Well yesterday was a sad day! We had this huge storm role in to our cute little town about 3 or 4 pm...at first it was a rain then it turned into a hard rain, then hail...the hail were all sizes, but the biggest I saw were as big as a nickel...it was crazy! Well at first I was like..."Oh Crap! The truck is not under the garage, it could get hail damage...then it was another 'Oh Crap' the garden!" I wasn't too worried about everything, but when the storm kept going and going, I knew there would be damage. I swear it hailed for a good hour or more. This weather so reminds me of Missouri! Anyway, luckly I had brought Buddy in so he wasn't damaged. But as soon as Buddy and I could...well we thought we could, we ventured out into the yard. It was still raining a bit, but rain never hurt anybody. Well at first I checked the truck and it was okay suprisingly...that hail was hard and it was coming down hard! I know...Buddy and I got hit a couple times while out checking for damages! Well I didn't dare go to the garden, but I did, I can't describe to you all how I felt...it was ruined...everything looked so hammered. What once was plants no longer looked like plants, all the leaves were knocked off the vines of everything...it really was a sad sight. The first thing I did was cried! Yup I cried...I have worked so hard in the garden and it has become my pride and joy...to have it taken so fast and not able to do anything was and is hard. But I did learn something from this experience. I started thinking about the pioneers and settlers and how they completely depended on their crops to survive. I just couldn't help but think about how devistated they would have been if this happened to them. They depended on their gardens and crops to feed them...I all the sudden became very grateful for the grocery store down the road, that I could walk to, and all the modern day conviniences we have in our lives today. Even though I may not get too much more out of the garden, Cody and I will still be able to eat through the winter. I learned a very big lesson yesterday...GRATITUDE! We are all so blessed to have what we have and to have opportunities to grow things in gardens. Made me think how really I am not in control of anything...and anything could happen at anytime in my life.

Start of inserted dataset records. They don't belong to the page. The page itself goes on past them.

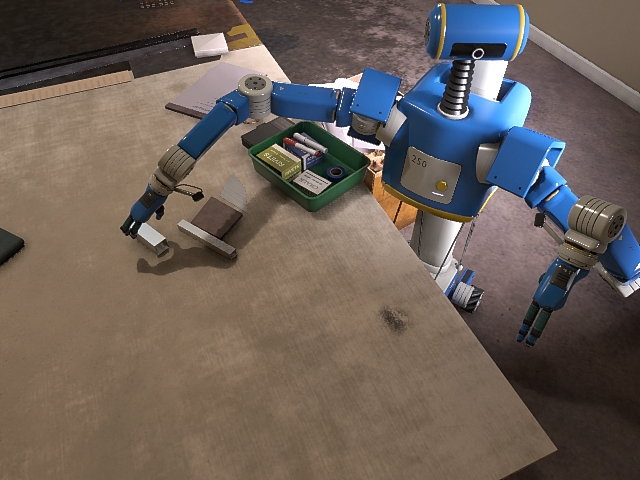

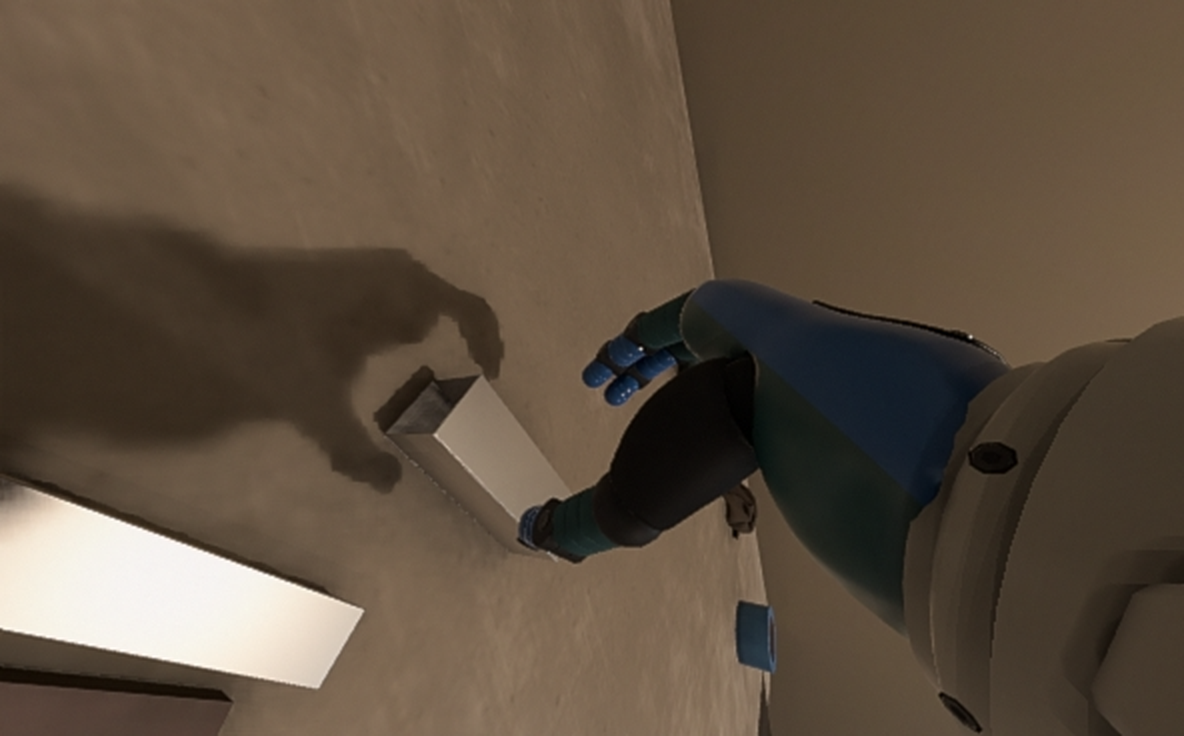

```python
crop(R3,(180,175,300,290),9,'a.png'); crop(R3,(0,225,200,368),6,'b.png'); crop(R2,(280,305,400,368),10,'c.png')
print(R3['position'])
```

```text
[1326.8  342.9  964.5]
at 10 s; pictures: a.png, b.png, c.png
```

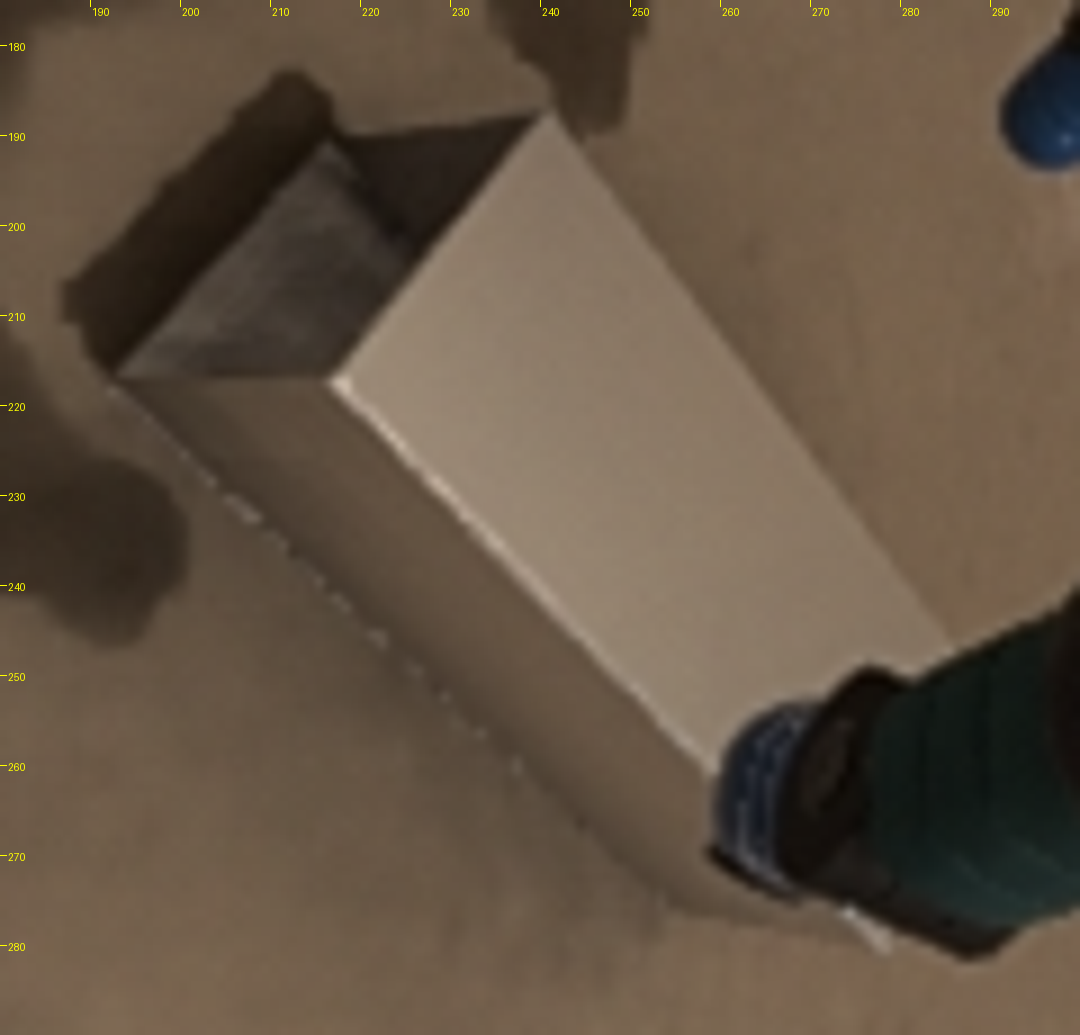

The Lord Giveth and the Lord Taketh Away! I wonder sometimes why, but there is always a bigger picture that we don't see.
I know I have gone on about what a sad day it was yesterday...but I learned something...and even it was only a garden I still learned a lot about life in general. Everything we have can be taken away...I don't want to waste another minute being ungrateful for all the things I have! That was the point I was trying to make through this whole post...GRATITUDE!